Celah di luar melebar, bintang-bintang berputar menjadi lukisan diam yang mengambang di udara. Didorong insting, Ling Yu tersandung keluar dari asrama, berlari menuju tebing di belakang kampus. Angin berhenti, waktu seolah membeku, dan jarum jamnya terpaku pada pukul 03:33 dini hari. Celah itu berubah menjadi sebuah pintu, kabut bergolak di dalamnya, bisikan merembes keluar—berjuta suara bercampur, namun tak ada yang tampak berbicara.
Berdiri di tepi tebing, tangannya gemetar. Suara itu kembali, kali ini penuh duka tak bertepi: “Maaf… jika saja aku mengerti lebih awal…” Rasa sakit tajam menusuk dadanya, seolah kehilangan sesuatu yang sangat berharga. Wajah ibunya bercampur dengan “Ruiya” yang tak dikenal ini, dan menggertakkan gigi, ia melangkah maju.
Tanah di bawahnya lenyap, digantikan oleh lautan kesadaran yang mengapung. Dunia runtuh—kampus, kota, masa lalunya—berubah menjadi sisa-sisa cahaya. Cahaya putih membutakan menelan segalanya, dan berjuta tatapan menatapnya, dingin dan mengganggu. Kenangan membanjiri: ketidakberdayaan di sisi tempat tidur ibunya, kesepian malam tanpa henti, keraguan akan masa depan—semua gambar itu ditelanjangi dan dinilai oleh kekuatan tak terlihat.
Suara mekanis bergema di pikirannya: “Identifikasi selesai. Inang: Ling Yu, otentikasi berhasil.” Cahaya putih memudar, mengungkap koridor yang ditenun dari pita cahaya berkilau. Jendela transparan mengambang di udara, masing-masing memuat “dia”—berperang di dunia asing, merenung di menara futuristik, menatap galaksi seperti dewa.
Seorang pria yang hampir mirip dengannya keluar dari cahaya, api perak-biru menari di matanya. Suaranya dalam dan bergema: “Selamat datang di titik pertemuan takdir. Aku adalah kamu, dan kamu yang belum menjadi. Sejak saat ini, pilihanmu akan menentukan segalanya.”
Ling Yu menghela napas dalam, matanya tertuju pada jendela-jendela diri lain. “Kalau begitu, biarkan aku menghadapinya,” gumamnya, tekadnya menguat.

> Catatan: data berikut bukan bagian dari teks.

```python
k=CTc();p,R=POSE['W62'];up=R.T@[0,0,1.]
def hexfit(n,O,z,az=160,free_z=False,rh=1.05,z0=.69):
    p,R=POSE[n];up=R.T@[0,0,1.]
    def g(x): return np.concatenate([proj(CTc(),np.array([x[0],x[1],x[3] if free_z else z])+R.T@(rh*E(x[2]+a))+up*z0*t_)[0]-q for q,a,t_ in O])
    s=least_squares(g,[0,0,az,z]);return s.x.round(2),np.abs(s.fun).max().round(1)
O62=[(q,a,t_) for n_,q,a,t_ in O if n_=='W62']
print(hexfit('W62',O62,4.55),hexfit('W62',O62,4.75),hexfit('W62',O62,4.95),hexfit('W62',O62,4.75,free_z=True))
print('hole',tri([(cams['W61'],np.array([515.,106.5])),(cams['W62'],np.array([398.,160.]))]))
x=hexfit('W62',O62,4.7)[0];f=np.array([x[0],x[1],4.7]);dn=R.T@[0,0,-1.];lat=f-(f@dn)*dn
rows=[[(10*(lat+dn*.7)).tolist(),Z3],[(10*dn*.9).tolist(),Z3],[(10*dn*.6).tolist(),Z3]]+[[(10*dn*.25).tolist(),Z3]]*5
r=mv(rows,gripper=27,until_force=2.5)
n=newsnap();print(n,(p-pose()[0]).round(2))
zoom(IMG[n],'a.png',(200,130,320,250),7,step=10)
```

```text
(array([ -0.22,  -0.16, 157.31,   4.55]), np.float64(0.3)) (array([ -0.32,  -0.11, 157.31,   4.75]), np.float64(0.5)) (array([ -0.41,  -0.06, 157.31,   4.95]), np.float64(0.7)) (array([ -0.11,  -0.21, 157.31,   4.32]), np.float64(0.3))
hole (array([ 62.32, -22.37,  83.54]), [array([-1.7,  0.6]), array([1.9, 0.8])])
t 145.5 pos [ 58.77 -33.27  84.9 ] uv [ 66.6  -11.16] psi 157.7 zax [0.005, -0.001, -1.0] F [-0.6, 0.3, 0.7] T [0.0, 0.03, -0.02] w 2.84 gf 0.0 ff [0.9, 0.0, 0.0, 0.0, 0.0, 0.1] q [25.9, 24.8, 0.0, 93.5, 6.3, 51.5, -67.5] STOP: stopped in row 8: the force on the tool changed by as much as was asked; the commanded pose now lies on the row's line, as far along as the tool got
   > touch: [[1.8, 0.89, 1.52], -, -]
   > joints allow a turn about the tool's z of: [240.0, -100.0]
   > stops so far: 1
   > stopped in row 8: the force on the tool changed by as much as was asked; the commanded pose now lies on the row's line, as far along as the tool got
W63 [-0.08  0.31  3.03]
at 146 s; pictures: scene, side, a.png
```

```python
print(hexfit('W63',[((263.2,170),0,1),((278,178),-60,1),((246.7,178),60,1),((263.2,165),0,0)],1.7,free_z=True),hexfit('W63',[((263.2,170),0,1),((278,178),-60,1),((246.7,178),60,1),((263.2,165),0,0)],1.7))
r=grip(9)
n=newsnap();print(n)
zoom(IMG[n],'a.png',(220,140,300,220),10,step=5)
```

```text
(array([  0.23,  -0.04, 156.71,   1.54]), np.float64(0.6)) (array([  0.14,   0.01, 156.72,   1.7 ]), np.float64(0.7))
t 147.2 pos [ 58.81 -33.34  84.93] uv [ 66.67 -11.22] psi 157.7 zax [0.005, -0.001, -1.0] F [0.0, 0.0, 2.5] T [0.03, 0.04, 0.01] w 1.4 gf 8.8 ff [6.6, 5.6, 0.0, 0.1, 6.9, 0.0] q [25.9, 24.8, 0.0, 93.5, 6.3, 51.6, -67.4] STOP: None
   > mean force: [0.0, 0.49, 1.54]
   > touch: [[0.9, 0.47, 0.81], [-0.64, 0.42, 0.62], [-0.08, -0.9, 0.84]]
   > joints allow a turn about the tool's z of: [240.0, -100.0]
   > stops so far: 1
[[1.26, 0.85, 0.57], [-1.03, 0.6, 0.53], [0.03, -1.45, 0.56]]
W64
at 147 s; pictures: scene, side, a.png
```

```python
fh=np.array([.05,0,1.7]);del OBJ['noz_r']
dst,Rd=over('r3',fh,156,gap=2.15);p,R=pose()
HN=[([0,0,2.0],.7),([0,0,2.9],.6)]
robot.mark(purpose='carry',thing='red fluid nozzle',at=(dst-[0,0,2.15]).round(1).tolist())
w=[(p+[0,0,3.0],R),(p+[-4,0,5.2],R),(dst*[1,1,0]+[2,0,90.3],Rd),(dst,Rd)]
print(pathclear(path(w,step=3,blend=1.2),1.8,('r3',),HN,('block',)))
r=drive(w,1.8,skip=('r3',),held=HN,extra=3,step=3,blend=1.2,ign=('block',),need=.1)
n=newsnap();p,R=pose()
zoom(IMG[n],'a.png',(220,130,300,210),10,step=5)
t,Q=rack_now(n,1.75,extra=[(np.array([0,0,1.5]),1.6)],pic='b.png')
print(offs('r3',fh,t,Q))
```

Prakata Mimpi: Panggilan yang Retak
Ling Yu terbangun dengan napas tersengal di ranjang sempit asramanya. Dalam mimpinya, ia berdiri di kegelapan tak bertepi, bintang-bintang pecah bertebaran di bawahnya seperti selubung langit yang sobek. Sebuah bayangan muncul dari kabut, rambut pendeknya bergoyang, air mata berkilau di matanya. Ia meraih tangan, suaranya serak namun akrab: “Ling Yu… selamatkan aku…” Ia berusaha mendekat, tapi rasa sakit menusuk menariknya kembali—ke wajah ibunya, kurus namun hangat, berbisik, “Yu’er, ingatlah jalanmu sendiri.”
Bayangan itu berbalik, punggungnya lenyap ke dalam kabut, meninggalkan sebuah nama: “Ruiya…” Jantungnya bergetar hebat, dan ia tersentak bangun, keringat dingin membasahi dahinya. Malam di luar dalam, lampu asrama berkedip tak menentu. Menggelengkan kepala, ia menganggap itu hanya kelelahan—sampai ia menyadari buku catatan tua yang masih digenggamnya. Di halaman kuning itu, kata-kata samar tertangkap matanya: “Ketika celah muncul, jangan takut.”
Ia terpana. Sebelum sempat memeriksanya lebih jauh, suara aneh terdengar dari jendela—cahaya biru pucat turun, mengoyak langit malam seperti luka. Suara itu kembali: “Ling Yu…” Jantungnya berdebar, ia melonjak berdiri, berlari keluar dari asrama, menuju tebing di belakang kampus.